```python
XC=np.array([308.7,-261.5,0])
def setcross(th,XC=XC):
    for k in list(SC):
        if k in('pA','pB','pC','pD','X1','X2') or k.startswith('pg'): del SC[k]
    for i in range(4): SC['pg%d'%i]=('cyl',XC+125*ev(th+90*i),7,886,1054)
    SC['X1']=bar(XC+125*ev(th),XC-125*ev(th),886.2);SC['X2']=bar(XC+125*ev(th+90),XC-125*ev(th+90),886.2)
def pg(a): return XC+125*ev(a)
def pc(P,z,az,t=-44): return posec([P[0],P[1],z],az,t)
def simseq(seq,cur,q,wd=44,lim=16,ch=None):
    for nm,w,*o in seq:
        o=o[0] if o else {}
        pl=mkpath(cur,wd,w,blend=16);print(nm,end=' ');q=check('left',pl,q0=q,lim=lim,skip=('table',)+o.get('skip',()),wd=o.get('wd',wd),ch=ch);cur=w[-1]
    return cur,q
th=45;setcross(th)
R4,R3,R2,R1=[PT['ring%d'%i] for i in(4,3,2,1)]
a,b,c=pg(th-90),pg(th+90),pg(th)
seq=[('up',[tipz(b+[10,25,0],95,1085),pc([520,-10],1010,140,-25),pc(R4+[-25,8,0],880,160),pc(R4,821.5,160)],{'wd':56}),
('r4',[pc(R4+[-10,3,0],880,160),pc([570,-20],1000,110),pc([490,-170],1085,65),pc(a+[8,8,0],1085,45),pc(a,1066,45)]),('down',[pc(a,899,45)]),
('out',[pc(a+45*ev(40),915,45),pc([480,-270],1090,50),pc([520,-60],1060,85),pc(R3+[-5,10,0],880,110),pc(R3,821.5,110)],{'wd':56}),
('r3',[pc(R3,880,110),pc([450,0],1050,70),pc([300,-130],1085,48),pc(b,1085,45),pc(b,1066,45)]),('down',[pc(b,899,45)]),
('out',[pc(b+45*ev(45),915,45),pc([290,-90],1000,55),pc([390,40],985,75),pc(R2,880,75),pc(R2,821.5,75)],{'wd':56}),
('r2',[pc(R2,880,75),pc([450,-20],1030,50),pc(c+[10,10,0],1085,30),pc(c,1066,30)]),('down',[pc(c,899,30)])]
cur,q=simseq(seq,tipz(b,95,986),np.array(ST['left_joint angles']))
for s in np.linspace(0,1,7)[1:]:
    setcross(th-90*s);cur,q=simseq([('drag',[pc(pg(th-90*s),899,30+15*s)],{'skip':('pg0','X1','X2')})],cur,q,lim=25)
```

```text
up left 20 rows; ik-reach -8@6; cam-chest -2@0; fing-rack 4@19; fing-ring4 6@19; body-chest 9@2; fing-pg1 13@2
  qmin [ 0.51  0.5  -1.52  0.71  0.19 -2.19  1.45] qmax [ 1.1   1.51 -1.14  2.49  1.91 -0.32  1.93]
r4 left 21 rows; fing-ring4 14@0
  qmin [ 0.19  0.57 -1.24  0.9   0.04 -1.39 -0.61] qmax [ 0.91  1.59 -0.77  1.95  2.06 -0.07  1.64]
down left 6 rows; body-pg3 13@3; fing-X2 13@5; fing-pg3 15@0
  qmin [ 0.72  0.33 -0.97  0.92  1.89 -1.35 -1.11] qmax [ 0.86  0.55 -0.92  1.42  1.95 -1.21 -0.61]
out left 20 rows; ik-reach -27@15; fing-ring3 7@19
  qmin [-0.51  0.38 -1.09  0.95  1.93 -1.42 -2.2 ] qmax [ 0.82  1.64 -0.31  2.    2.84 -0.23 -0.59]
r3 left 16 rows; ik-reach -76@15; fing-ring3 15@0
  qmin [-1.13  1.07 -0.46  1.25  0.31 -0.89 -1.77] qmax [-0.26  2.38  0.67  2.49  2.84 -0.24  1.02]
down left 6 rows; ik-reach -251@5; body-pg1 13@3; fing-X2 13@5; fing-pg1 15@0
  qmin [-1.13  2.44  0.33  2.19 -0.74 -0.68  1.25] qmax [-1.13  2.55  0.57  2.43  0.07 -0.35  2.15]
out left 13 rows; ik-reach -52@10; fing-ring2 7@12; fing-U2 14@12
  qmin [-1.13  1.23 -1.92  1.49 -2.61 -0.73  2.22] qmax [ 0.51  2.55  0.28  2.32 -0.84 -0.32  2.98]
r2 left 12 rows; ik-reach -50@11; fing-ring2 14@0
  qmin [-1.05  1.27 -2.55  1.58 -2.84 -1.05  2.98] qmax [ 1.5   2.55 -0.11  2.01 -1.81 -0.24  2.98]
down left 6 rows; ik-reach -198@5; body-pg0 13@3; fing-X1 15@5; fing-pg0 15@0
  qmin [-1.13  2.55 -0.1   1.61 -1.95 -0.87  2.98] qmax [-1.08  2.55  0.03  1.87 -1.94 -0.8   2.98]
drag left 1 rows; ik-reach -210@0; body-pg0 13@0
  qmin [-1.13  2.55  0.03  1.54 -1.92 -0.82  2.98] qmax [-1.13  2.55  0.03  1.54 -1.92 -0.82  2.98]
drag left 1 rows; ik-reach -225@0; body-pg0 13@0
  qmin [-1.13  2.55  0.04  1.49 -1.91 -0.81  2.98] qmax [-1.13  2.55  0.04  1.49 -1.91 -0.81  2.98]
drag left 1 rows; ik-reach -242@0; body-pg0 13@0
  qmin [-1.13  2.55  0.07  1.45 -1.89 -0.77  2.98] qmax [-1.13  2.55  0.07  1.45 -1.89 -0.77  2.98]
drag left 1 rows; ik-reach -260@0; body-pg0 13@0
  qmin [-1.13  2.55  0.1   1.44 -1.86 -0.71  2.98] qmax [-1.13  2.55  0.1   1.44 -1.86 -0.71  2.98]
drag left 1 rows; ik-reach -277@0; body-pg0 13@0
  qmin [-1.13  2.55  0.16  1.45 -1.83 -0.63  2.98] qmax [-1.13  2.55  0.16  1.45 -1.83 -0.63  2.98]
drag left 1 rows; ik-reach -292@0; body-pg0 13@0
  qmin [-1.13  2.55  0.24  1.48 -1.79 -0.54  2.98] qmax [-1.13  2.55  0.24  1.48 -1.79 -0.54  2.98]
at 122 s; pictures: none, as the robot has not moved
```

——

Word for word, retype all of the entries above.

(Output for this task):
```python
XC=np.array([308.7,-261.5,0])
def setcross(th,XC=XC):
    for k in list(SC):
        if k in('pA','pB','pC','pD','X1','X2') or k.startswith('pg'): del SC[k]
    for i in range(4): SC['pg%d'%i]=('cyl',XC+125*ev(th+90*i),7,886,1054)
    SC['X1']=bar(XC+125*ev(th),XC-125*ev(th),886.2);SC['X2']=bar(XC+125*ev(th+90),XC-125*ev(th+90),886.2)
def pg(a): return XC+125*ev(a)
def pc(P,z,az,t=-44): return posec([P[0],P[1],z],az,t)
def simseq(seq,cur,q,wd=44,lim=16,ch=None):
    for nm,w,*o in seq:
        o=o[0] if o else {}
        pl=mkpath(cur,wd,w,blend=16);print(nm,end=' ');q=check('left',pl,q0=q,lim=lim,skip=('table',)+o.get('skip',()),wd=o.get('wd',wd),ch=ch);cur=w[-1]
    return cur,q
th=45;setcross(th)
R4,R3,R2,R1=[PT['ring%d'%i] for i in(4,3,2,1)]
a,b,c=pg(th-90),pg(th+90),pg(th)
seq=[('up',[tipz(b+[10,25,0],95,1085),pc([520,-10],1010,140,-25),pc(R4+[-25,8,0],880,160),pc(R4,821.5,160)],{'wd':56}),
('r4',[pc(R4+[-10,3,0],880,160),pc([570,-20],1000,110),pc([490,-170],1085,65),pc(a+[8,8,0],1085,45),pc(a,1066,45)]),('down',[pc(a,899,45)]),
('out',[pc(a+45*ev(40),915,45),pc([480,-270],1090,50),pc([520,-60],1060,85),pc(R3+[-5,10,0],880,110),pc(R3,821.5,110)],{'wd':56}),
('r3',[pc(R3,880,110),pc([450,0],1050,70),pc([300,-130],1085,48),pc(b,1085,45),pc(b,1066,45)]),('down',[pc(b,899,45)]),
('out',[pc(b+45*ev(45),915,45),pc([290,-90],1000,55),pc([390,40],985,75),pc(R2,880,75),pc(R2,821.5,75)],{'wd':56}),
('r2',[pc(R2,880,75),pc([450,-20],1030,50),pc(c+[10,10,0],1085,30),pc(c,1066,30)]),('down',[pc(c,899,30)])]
cur,q=simseq(seq,tipz(b,95,986),np.array(ST['left_joint angles']))
for s in np.linspace(0,1,7)[1:]:
    setcross(th-90*s);cur,q=simseq([('drag',[pc(pg(th-90*s),899,30+15*s)],{'skip':('pg0','X1','X2')})],cur,q,lim=25)
```

```text
up left 20 rows; ik-reach -8@6; cam-chest -2@0; fing-rack 4@19; fing-ring4 6@19; body-chest 9@2; fing-pg1 13@2
  qmin [ 0.51  0.5  -1.52  0.71  0.19 -2.19  1.45] qmax [ 1.1   1.51 -1.14  2.49  1.91 -0.32  1.93]
r4 left 21 rows; fing-ring4 14@0
  qmin [ 0.19  0.57 -1.24  0.9   0.04 -1.39 -0.61] qmax [ 0.91  1.59 -0.77  1.95  2.06 -0.07  1.64]
down left 6 rows; body-pg3 13@3; fing-X2 13@5; fing-pg3 15@0
  qmin [ 0.72  0.33 -0.97  0.92  1.89 -1.35 -1.11] qmax [ 0.86  0.55 -0.92  1.42  1.95 -1.21 -0.61]
out left 20 rows; ik-reach -27@15; fing-ring3 7@19
  qmin [-0.51  0.38 -1.09  0.95  1.93 -1.42 -2.2 ] qmax [ 0.82  1.64 -0.31  2.    2.84 -0.23 -0.59]
r3 left 16 rows; ik-reach -76@15; fing-ring3 15@0
  qmin [-1.13  1.07 -0.46  1.25  0.31 -0.89 -1.77] qmax [-0.26  2.38  0.67  2.49  2.84 -0.24  1.02]
down left 6 rows; ik-reach -251@5; body-pg1 13@3; fing-X2 13@5; fing-pg1 15@0
  qmin [-1.13  2.44  0.33  2.19 -0.74 -0.68  1.25] qmax [-1.13  2.55  0.57  2.43  0.07 -0.35  2.15]
out left 13 rows; ik-reach -52@10; fing-ring2 7@12; fing-U2 14@12
  qmin [-1.13  1.23 -1.92  1.49 -2.61 -0.73  2.22] qmax [ 0.51  2.55  0.28  2.32 -0.84 -0.32  2.98]
r2 left 12 rows; ik-reach -50@11; fing-ring2 14@0
  qmin [-1.05  1.27 -2.55  1.58 -2.84 -1.05  2.98] qmax [ 1.5   2.55 -0.11  2.01 -1.81 -0.24  2.98]
down left 6 rows; ik-reach -198@5; body-pg0 13@3; fing-X1 15@5; fing-pg0 15@0
  qmin [-1.13  2.55 -0.1   1.61 -1.95 -0.87  2.98] qmax [-1.08  2.55  0.03  1.87 -1.94 -0.8   2.98]
drag left 1 rows; ik-reach -210@0; body-pg0 13@0
  qmin [-1.13  2.55  0.03  1.54 -1.92 -0.82  2.98] qmax [-1.13  2.55  0.03  1.54 -1.92 -0.82  2.98]
drag left 1 rows; ik-reach -225@0; body-pg0 13@0
  qmin [-1.13  2.55  0.04  1.49 -1.91 -0.81  2.98] qmax [-1.13  2.55  0.04  1.49 -1.91 -0.81  2.98]
drag left 1 rows; ik-reach -242@0; body-pg0 13@0
  qmin [-1.13  2.55  0.07  1.45 -1.89 -0.77  2.98] qmax [-1.13  2.55  0.07  1.45 -1.89 -0.77  2.98]
drag left 1 rows; ik-reach -260@0; body-pg0 13@0
  qmin [-1.13  2.55  0.1   1.44 -1.86 -0.71  2.98] qmax [-1.13  2.55  0.1   1.44 -1.86 -0.71  2.98]
drag left 1 rows; ik-reach -277@0; body-pg0 13@0
  qmin [-1.13  2.55  0.16  1.45 -1.83 -0.63  2.98] qmax [-1.13  2.55  0.16  1.45 -1.83 -0.63  2.98]
drag left 1 rows; ik-reach -292@0; body-pg0 13@0
  qmin [-1.13  2.55  0.24  1.48 -1.79 -0.54  2.98] qmax [-1.13  2.55  0.24  1.48 -1.79 -0.54  2.98]
at 122 s; pictures: none, as the robot has not moved
```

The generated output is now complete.